Sunday, May 01, 2016

Lyin' in Coal Country

So, this article showed up...  " Logan Officials Message to Clinton Campaign: After the Clinton campaign staff attempted to use the City of Logan Fire Department facilities for the Clinton upcoming visitations to the area, fire department officials contacted the Mayor of  L... " yada, yada. Hillary and the horrible Obama are "killing" coal.

Whether you like or agree with or dislike and disagree with Hillary Clinton, a little truth-telling is in order. Yes, Ms. Clinton did say "We're going to put a lot of coal miners and coal companies out of business." But, context matters; the context in this case matters a lot. Ms. Clinton wasn't saying that she or her administration would put the companies out of business but that economics, chemistry and physics would put them out of business.

Something else is killing coal jobs and it isn't the EPA, it's the coal operators themselves. The number of coal jobs in West Virginia and Appalachia was cratering long before any imagined war on coal was declared in the halls of the EPA. Whether from greed or hard-edged business decisions, coal operators decided that employing people as they had in Coal's golden years, is not a good investment. Why should they employ shifts when a couple of men with a humongous Caterpillar can produce as much coal by slicing off the top of a mountain and scooping out the contents?

And if you are betting on "clean coal" to bring back to good old days, bet again. The cost of "cleaning" coal in order to reduce harmful emissions will have to be paid for somehow. It will either happen by raising the price of coal, which makes coal more expensive and less attractive than alternatives like natural gas. Or, savings will be achieved by cutting labor costs, which means that workers will increasingly be replaced by equipment, pay will be cut further and conditions will worsen (these last two due to the neutering of the UMW).
Companies like Peabody and Massey have been screwing West Virginia miners for decades and when the miners pushed back the companies sent in the head-breakers, whether they were Baldwin-Felts "detectives," Pinkertons, or the West Virginia National Guard and the Army Air Corps. Today they send squadrons of lawyers but the effect is the same.
What no one seems to have a stomach for is telling the truth. Those jobs are going and there isn't a thing we can do about it. Coal isn't as efficient a source of power as gas or nuclear or -- increasingly -- renewables. So the pressure is on to phase it out. Coal is no longer West Virginia's number one industry, having been replaced by tourism decades ago. But in an effort to wring the last quarter's worth of profit out of coal, the operators have switched to mountain-top removal, which is directly impacting tourism and further killing the goose that is trying to lay a golden egg.

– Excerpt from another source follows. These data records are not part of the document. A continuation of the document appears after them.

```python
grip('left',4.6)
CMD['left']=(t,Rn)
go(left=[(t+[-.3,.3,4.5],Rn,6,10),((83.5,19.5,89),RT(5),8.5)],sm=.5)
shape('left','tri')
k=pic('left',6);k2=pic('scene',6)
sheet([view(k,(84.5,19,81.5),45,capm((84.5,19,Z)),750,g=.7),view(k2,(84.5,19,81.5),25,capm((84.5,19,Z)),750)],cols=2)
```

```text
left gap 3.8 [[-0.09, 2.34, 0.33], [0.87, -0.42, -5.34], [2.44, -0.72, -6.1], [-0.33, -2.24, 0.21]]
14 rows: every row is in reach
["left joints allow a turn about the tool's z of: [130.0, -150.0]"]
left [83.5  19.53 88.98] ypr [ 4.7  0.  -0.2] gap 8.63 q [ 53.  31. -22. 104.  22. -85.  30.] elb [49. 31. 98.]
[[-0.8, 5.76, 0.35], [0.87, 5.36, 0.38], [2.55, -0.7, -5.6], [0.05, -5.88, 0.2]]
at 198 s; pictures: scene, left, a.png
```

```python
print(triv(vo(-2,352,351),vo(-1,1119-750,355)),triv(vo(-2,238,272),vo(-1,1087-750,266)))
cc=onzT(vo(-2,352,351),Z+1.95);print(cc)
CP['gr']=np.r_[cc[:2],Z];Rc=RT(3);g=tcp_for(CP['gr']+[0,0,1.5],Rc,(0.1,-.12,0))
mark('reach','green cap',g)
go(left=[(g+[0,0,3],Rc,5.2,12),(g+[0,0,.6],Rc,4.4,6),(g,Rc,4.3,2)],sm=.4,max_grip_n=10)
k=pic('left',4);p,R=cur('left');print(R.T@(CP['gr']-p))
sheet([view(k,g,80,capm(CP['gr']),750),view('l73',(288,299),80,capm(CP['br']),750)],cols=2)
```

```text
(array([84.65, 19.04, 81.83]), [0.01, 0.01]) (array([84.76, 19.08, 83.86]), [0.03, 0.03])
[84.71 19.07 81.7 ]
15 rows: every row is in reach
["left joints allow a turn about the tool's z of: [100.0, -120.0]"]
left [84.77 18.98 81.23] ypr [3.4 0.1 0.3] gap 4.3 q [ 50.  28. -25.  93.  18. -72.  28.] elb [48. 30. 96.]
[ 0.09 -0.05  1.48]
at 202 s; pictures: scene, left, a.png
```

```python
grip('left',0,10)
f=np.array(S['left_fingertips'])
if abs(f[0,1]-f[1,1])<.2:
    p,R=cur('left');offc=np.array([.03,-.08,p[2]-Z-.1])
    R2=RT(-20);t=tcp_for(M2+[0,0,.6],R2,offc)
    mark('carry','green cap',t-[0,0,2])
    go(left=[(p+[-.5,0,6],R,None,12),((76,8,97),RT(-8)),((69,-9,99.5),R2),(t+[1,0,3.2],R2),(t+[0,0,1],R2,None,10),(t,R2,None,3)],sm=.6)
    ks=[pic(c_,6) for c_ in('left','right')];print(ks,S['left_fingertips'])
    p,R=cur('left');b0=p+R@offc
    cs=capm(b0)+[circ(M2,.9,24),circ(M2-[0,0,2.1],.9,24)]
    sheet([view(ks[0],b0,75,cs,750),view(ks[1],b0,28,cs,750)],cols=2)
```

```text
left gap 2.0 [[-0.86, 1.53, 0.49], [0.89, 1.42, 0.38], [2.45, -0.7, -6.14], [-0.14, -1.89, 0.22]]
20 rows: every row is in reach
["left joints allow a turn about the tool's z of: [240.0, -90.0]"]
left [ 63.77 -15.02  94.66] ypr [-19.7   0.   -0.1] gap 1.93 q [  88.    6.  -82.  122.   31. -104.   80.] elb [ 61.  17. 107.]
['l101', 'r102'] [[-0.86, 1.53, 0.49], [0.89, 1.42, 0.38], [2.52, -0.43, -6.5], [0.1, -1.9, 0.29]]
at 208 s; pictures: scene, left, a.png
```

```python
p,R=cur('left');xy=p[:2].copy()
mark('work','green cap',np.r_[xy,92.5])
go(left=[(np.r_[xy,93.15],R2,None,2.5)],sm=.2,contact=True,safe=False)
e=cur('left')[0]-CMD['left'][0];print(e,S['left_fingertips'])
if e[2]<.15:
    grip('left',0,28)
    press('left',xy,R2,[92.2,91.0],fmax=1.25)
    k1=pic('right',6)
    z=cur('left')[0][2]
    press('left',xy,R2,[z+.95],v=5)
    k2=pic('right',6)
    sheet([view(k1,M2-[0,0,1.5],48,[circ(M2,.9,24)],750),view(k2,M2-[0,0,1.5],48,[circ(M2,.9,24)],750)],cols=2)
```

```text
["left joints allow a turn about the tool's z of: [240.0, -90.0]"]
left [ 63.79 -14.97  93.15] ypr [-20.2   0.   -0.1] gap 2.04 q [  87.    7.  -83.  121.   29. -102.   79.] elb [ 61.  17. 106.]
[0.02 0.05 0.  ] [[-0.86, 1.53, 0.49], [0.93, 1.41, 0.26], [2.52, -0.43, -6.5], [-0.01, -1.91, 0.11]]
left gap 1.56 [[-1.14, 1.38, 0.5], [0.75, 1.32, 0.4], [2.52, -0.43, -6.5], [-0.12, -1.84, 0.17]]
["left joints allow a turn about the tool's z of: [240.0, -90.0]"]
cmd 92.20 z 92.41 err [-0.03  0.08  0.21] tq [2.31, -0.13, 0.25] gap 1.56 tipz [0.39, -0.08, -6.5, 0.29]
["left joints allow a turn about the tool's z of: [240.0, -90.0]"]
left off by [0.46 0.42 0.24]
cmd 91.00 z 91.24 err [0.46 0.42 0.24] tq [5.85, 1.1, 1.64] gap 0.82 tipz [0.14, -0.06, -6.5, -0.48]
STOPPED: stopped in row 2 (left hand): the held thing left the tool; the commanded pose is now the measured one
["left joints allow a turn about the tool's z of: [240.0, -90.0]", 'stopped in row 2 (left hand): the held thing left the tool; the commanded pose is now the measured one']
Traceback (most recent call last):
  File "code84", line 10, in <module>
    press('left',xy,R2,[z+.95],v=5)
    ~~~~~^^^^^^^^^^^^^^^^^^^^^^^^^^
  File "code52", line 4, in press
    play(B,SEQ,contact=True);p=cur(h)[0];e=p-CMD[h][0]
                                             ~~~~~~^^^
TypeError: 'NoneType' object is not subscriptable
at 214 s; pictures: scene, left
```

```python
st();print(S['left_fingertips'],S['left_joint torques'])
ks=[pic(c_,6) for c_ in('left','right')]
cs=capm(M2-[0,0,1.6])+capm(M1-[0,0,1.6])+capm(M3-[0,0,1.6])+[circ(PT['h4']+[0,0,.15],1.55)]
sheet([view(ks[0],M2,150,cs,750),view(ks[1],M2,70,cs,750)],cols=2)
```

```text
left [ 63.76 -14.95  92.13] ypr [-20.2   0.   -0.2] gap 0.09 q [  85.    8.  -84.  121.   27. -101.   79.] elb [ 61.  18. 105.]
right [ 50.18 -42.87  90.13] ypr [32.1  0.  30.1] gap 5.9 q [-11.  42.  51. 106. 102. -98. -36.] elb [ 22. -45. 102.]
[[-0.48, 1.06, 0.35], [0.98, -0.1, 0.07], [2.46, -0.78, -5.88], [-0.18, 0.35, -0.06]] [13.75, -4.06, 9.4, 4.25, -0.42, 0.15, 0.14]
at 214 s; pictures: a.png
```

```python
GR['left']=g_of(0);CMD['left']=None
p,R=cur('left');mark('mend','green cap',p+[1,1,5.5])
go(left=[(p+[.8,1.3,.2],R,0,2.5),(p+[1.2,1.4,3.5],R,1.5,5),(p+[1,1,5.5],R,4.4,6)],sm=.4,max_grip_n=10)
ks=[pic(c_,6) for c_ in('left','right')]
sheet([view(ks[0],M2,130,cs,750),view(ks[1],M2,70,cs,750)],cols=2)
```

Companies like Peabody could act like good citizens and explore opportunities to build new industries here in West Virginia, whose people have made their owners, managers and stockholders unbelievably wealthy. Instead they spun off a a subsidiary called Patriot Coal, sold it the pensions that miners had invested their futures in and then declared Patriot bankrupt.

Politicians in places like Logan County and in the State Capitol have done the bidding of Peabody, Massey and others for too many years. Their cozy world is collapsing as coal fizzles and now it's Hillary's, or Obama's or the EPA's fault. Look in the mirror boys, and look behind you because justice will -- eventually -- catch up.